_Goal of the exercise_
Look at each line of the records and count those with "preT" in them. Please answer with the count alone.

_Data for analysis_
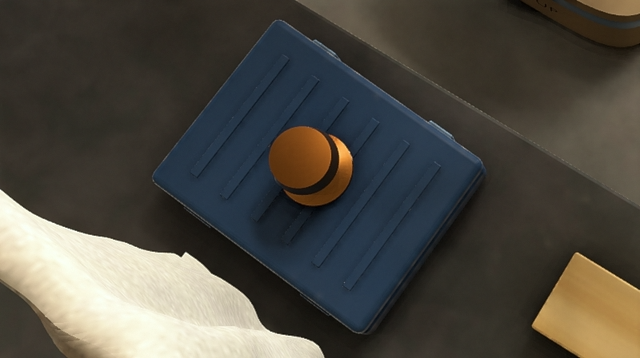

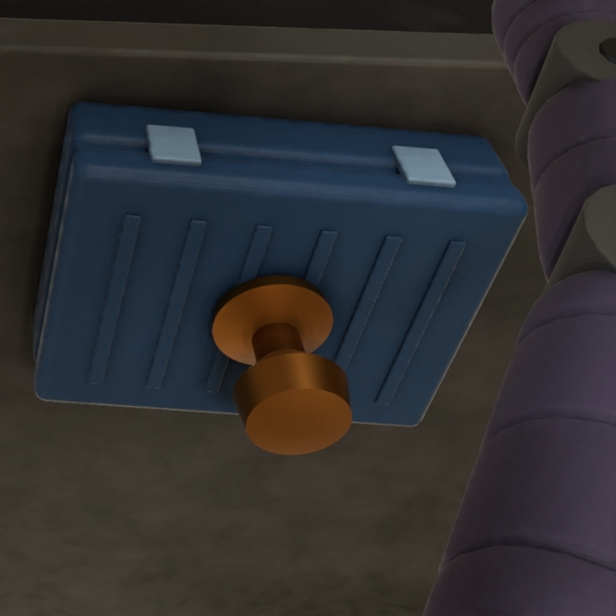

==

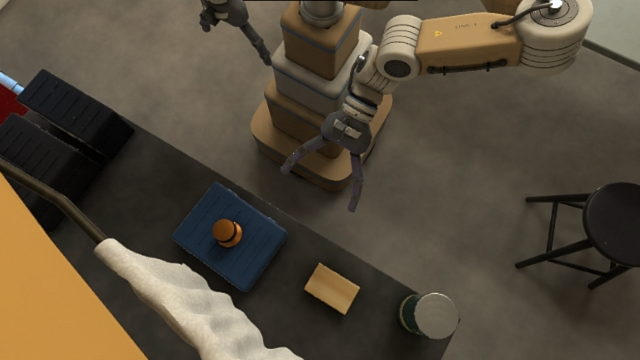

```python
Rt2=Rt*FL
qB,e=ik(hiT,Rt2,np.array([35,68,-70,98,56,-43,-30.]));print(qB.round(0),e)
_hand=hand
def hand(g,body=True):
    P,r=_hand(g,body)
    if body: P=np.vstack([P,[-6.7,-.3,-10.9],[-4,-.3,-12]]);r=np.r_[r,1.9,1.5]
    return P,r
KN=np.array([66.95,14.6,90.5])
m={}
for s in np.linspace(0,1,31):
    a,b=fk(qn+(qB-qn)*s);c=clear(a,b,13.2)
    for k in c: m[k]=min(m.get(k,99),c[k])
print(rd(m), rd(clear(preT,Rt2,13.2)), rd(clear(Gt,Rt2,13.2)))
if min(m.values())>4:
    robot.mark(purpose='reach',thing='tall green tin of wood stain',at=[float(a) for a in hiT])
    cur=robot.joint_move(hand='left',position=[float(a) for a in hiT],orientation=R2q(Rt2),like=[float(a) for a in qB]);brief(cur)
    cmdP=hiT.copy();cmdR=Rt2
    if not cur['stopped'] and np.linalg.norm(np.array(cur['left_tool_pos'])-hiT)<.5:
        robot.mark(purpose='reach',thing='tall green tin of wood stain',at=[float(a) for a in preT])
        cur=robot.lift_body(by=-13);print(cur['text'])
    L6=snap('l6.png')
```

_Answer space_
2